如果是镜外还好,镜外人无法抵御鬼,什么黄符什么咒语都是假的,他照撕不误。但在镜内,这些本不能克制鬼的事物或许会在厉鬼执念中具有某些特殊意义,贸然撕下,恐怕真的会放出什么东西来。
可他也不能在屋里耽误太久。
姜遗光又看了一眼箱子,这回发现了一些端倪。
伸手摸到箱底,感觉这个厚度似乎不太对,又从外面探了探,确定这箱子底下有个夹层。
此时,外面传来细碎脚步声。
姜遗光闪身将锦盒全部塞回去并重新合上箱盖,自己翻身躲在了半人高丙字号箱子后边。门外的人来的很快——不,准确来说是他的耳朵听不大清楚了,因而等巡视的人走近了他才听见脚步声。当那人踏进门时,姜遗光刚刚好藏好踪迹。
门被推开。
姜遗光屏住了呼吸,缩成一团。
他能感觉到,那人踏进门后伸手扬了扬灰,四处看了看,但没有踏进来。
那人年纪似乎有点大,喉咙里压抑不住的轻微咳嗽,开门的动静也偏慢,手脚不利索。
看过后,那人慢吞吞离去,门也缓慢关上。
姜遗光一直屏着的那口气悄然松下,浑身绷紧的弦也缓缓松开,小心地活动了一下手腕,探头看去——
他又看见了门。
紧闭的库房门突然变了样,变成一扇熟悉的玄黑色大门,门半开合着,从里面探出半张惨白的眉眼弯弯的脸,正好对上从箱子后探头出来看的姜遗光。
那半张脸对姜遗光一笑,后者竟有种浑身如置冰窟的冰冷感。还没来得及撇开眼去,那扇门瞬间消失得无影无踪。
门又出现了。
虽然它目前还没能伤害自己,但它也一次比一次近了。
姜遗光甚至感觉,等它下一次出现在自己近前时,门里的那个东西……就会把自己拉进门内。
到那时,后果不堪设想。
他将门的事扔一边,飞快地把那些锦盒全部取出来,将箱子翻过来仔细搜摸,摸到了一小块凸起,按下去后,箱子底发出喀喀怪声,紧接着从侧边弹出一块扁平的木板来,木板当中有一长条凹槽,凹槽当中嵌了一方和其余锦盒别无二致的盒子。
很显然,这里也有一幅画。
也和其他锦盒一样贴了黄符。
姜遗光犹豫了一下,还是拿起锦盒,这一观察就发现了异样——锦盒外贴着的黄符封条,很明显被人沿着棱角用小刀仔细划开了一条缝。那条缝实在太不明显,一旦合上就很难看出。
这锦盒被人打开过!
是谁打开的?可姜遗光感觉到,里面的画还在。
里面的画会不会也是陆宝华?
姜遗光实在不确定,他现在还有些怀疑三夫人,如果三夫人口中藏在甲字号箱子里的画指的是这一幅——画这么隐蔽,她为什么会知道?

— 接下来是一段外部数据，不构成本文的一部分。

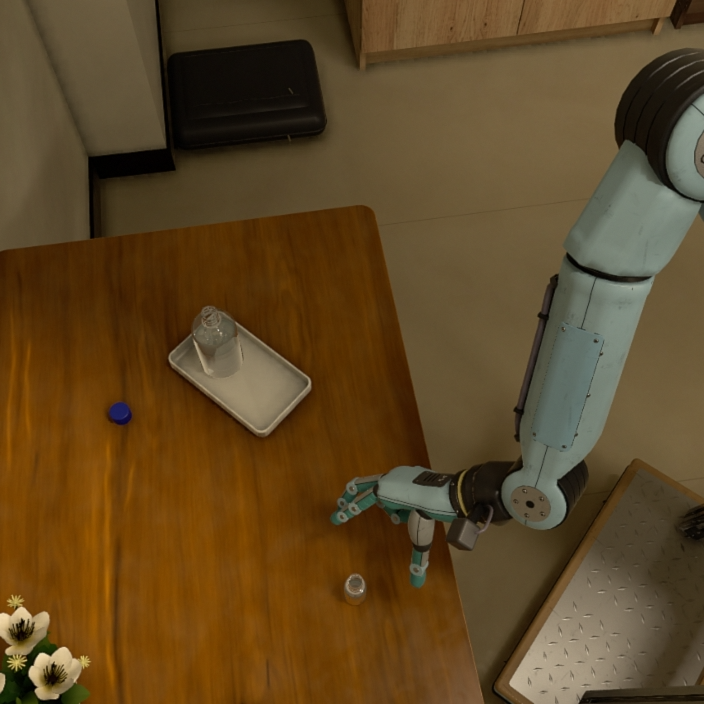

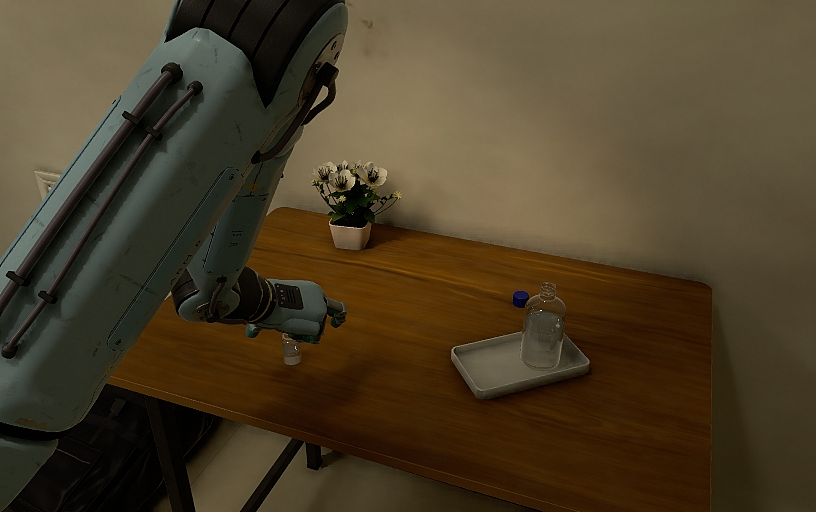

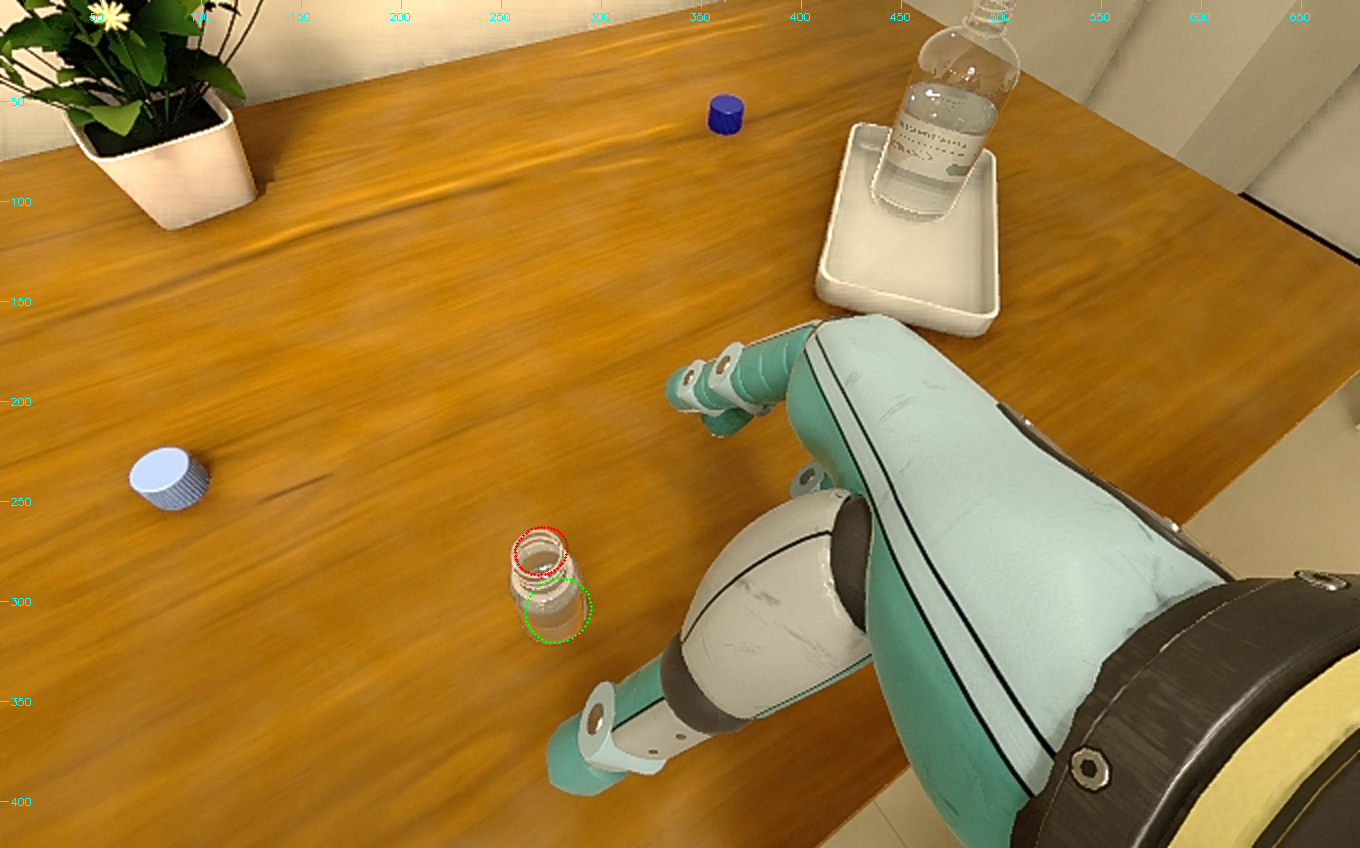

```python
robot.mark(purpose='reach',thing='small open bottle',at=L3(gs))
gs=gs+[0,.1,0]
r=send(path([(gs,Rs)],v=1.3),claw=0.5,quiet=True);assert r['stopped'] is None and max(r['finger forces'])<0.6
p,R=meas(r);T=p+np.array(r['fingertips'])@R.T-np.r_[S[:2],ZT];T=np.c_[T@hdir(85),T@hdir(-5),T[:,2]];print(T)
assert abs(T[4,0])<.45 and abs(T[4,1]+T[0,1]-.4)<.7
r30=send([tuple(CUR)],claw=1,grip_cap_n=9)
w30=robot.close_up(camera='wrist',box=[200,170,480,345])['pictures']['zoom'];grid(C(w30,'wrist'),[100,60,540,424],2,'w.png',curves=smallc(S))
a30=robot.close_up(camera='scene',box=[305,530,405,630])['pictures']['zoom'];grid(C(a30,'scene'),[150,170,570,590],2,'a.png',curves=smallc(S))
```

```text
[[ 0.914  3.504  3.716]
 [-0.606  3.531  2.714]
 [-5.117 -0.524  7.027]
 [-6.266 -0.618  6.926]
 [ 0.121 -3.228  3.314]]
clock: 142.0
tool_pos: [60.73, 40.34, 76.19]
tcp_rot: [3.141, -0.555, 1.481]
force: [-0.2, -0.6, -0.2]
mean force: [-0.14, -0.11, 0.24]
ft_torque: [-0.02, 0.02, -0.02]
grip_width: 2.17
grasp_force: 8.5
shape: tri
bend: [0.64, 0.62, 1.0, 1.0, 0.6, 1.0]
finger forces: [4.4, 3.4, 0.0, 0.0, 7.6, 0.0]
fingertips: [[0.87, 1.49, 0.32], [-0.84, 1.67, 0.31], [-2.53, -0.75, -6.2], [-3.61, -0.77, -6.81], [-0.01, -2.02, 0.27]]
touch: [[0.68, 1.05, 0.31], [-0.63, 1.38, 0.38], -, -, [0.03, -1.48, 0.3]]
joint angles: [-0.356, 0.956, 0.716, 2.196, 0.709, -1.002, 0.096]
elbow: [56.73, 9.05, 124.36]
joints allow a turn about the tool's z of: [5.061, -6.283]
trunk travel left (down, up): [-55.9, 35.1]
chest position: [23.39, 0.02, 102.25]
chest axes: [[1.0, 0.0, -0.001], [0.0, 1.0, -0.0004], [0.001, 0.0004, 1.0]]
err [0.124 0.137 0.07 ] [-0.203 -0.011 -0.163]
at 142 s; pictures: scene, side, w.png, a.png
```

如果三夫人说的不是这幅,那她看见的陆宝华的画像会在什么地方?
姜遗光迟疑片刻,心知不能再耽误下去,还是决定赌一赌,打开了锦盒。
锦盒里放着一束卷好的画轴,纸张放了许久有点脆,他小心地将画轴打开,旋即,目光微凝。
纸上画了蓝天白云,翠竹怪石,可这些背景当中本该有个人的地方,却多出一大块空白的人型轮廓。
就好像……画中人早就从画里走了出来似的。
姜遗光一把合上卷轴塞进锦盒再将机关夹层推回去,飞快把其他锦盒塞好,箱子合上。
他早有准备,为了不让人察觉有人来过,他还随身带了块沾湿的抹布,关上箱子后就准备把箱子全都擦干净,这样一来就算有人进入也只会感觉箱子比地面干净些,不会看到上面可能存在的掌印。
可当他擦上去就感觉到了不妙。
一直挂在腰间布袋里的湿布巾,擦上去后,留下的不是水痕。
而是血……
一擦之下,一道长长血痕拖在箱子表面,还有些血滴因抹布被攥紧,淋淋漓漓往下滴,从箱子边滑落下去,无声无息渗入地面的灰尘中。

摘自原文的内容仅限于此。